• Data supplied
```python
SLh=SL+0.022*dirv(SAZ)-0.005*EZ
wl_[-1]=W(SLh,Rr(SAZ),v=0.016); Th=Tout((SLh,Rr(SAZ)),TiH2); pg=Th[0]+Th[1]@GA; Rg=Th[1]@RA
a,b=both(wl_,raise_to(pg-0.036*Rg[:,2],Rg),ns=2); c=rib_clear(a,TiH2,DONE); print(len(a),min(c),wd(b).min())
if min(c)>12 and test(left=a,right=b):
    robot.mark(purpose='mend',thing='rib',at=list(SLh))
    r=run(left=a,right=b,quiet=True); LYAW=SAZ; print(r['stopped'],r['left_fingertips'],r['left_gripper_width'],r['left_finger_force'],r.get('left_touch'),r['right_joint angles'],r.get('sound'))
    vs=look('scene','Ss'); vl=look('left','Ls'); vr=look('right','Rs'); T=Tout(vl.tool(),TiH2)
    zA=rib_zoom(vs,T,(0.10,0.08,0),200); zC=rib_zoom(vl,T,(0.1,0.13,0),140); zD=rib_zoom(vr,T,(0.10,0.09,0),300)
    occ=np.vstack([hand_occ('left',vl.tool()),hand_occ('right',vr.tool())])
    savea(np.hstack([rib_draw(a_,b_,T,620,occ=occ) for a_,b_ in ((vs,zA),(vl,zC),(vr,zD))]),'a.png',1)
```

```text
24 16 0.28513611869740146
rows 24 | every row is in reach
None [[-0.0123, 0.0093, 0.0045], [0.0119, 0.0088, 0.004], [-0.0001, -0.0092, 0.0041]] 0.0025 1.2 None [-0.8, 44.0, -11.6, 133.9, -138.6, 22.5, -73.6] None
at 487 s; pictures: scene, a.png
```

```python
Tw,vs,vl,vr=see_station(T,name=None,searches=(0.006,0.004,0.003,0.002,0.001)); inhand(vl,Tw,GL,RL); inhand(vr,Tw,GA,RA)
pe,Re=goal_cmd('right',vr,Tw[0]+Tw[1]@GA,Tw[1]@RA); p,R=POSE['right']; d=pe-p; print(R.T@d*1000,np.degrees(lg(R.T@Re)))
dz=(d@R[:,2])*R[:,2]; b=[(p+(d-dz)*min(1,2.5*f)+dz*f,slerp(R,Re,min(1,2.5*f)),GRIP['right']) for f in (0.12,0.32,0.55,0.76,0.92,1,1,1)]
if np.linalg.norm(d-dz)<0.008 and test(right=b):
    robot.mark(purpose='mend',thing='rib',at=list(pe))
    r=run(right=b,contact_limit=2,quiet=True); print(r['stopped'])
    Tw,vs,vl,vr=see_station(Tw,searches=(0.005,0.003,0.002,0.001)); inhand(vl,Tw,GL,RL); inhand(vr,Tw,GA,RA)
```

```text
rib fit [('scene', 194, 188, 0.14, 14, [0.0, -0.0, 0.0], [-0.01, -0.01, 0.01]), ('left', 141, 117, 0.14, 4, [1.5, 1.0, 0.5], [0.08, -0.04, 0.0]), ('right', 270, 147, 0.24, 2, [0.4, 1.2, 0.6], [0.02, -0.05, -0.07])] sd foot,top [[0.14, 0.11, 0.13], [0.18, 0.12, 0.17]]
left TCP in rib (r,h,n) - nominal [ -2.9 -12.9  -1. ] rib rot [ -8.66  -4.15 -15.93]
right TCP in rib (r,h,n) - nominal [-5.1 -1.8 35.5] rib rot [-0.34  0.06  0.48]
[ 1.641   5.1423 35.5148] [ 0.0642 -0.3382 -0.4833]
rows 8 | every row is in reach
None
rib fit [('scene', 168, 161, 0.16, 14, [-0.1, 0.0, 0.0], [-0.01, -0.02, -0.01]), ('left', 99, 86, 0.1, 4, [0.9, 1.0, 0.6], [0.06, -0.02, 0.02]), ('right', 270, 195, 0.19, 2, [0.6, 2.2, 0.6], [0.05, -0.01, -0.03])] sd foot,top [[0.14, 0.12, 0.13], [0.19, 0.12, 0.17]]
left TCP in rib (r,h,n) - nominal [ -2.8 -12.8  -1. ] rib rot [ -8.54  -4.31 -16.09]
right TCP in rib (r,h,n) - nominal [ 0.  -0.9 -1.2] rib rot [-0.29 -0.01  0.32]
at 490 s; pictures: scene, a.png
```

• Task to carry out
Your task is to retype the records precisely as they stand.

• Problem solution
```python
SLh=SL+0.022*dirv(SAZ)-0.005*EZ
wl_[-1]=W(SLh,Rr(SAZ),v=0.016); Th=Tout((SLh,Rr(SAZ)),TiH2); pg=Th[0]+Th[1]@GA; Rg=Th[1]@RA
a,b=both(wl_,raise_to(pg-0.036*Rg[:,2],Rg),ns=2); c=rib_clear(a,TiH2,DONE); print(len(a),min(c),wd(b).min())
if min(c)>12 and test(left=a,right=b):
    robot.mark(purpose='mend',thing='rib',at=list(SLh))
    r=run(left=a,right=b,quiet=True); LYAW=SAZ; print(r['stopped'],r['left_fingertips'],r['left_gripper_width'],r['left_finger_force'],r.get('left_touch'),r['right_joint angles'],r.get('sound'))
    vs=look('scene','Ss'); vl=look('left','Ls'); vr=look('right','Rs'); T=Tout(vl.tool(),TiH2)
    zA=rib_zoom(vs,T,(0.10,0.08,0),200); zC=rib_zoom(vl,T,(0.1,0.13,0),140); zD=rib_zoom(vr,T,(0.10,0.09,0),300)
    occ=np.vstack([hand_occ('left',vl.tool()),hand_occ('right',vr.tool())])
    savea(np.hstack([rib_draw(a_,b_,T,620,occ=occ) for a_,b_ in ((vs,zA),(vl,zC),(vr,zD))]),'a.png',1)
```

```text
24 16 0.28513611869740146
rows 24 | every row is in reach
None [[-0.0123, 0.0093, 0.0045], [0.0119, 0.0088, 0.004], [-0.0001, -0.0092, 0.0041]] 0.0025 1.2 None [-0.8, 44.0, -11.6, 133.9, -138.6, 22.5, -73.6] None
at 487 s; pictures: scene, a.png
```

```python
Tw,vs,vl,vr=see_station(T,name=None,searches=(0.006,0.004,0.003,0.002,0.001)); inhand(vl,Tw,GL,RL); inhand(vr,Tw,GA,RA)
pe,Re=goal_cmd('right',vr,Tw[0]+Tw[1]@GA,Tw[1]@RA); p,R=POSE['right']; d=pe-p; print(R.T@d*1000,np.degrees(lg(R.T@Re)))
dz=(d@R[:,2])*R[:,2]; b=[(p+(d-dz)*min(1,2.5*f)+dz*f,slerp(R,Re,min(1,2.5*f)),GRIP['right']) for f in (0.12,0.32,0.55,0.76,0.92,1,1,1)]
if np.linalg.norm(d-dz)<0.008 and test(right=b):
    robot.mark(purpose='mend',thing='rib',at=list(pe))
    r=run(right=b,contact_limit=2,quiet=True); print(r['stopped'])
    Tw,vs,vl,vr=see_station(Tw,searches=(0.005,0.003,0.002,0.001)); inhand(vl,Tw,GL,RL); inhand(vr,Tw,GA,RA)
```

```text
rib fit [('scene', 194, 188, 0.14, 14, [0.0, -0.0, 0.0], [-0.01, -0.01, 0.01]), ('left', 141, 117, 0.14, 4, [1.5, 1.0, 0.5], [0.08, -0.04, 0.0]), ('right', 270, 147, 0.24, 2, [0.4, 1.2, 0.6], [0.02, -0.05, -0.07])] sd foot,top [[0.14, 0.11, 0.13], [0.18, 0.12, 0.17]]
left TCP in rib (r,h,n) - nominal [ -2.9 -12.9  -1. ] rib rot [ -8.66  -4.15 -15.93]
right TCP in rib (r,h,n) - nominal [-5.1 -1.8 35.5] rib rot [-0.34  0.06  0.48]
[ 1.641   5.1423 35.5148] [ 0.0642 -0.3382 -0.4833]
rows 8 | every row is in reach
None
rib fit [('scene', 168, 161, 0.16, 14, [-0.1, 0.0, 0.0], [-0.01, -0.02, -0.01]), ('left', 99, 86, 0.1, 4, [0.9, 1.0, 0.6], [0.06, -0.02, 0.02]), ('right', 270, 195, 0.19, 2, [0.6, 2.2, 0.6], [0.05, -0.01, -0.03])] sd foot,top [[0.14, 0.12, 0.13], [0.19, 0.12, 0.17]]
left TCP in rib (r,h,n) - nominal [ -2.8 -12.8  -1. ] rib rot [ -8.54  -4.31 -16.09]
right TCP in rib (r,h,n) - nominal [ 0.  -0.9 -1.2] rib rot [-0.29 -0.01  0.32]
at 490 s; pictures: scene, a.png
```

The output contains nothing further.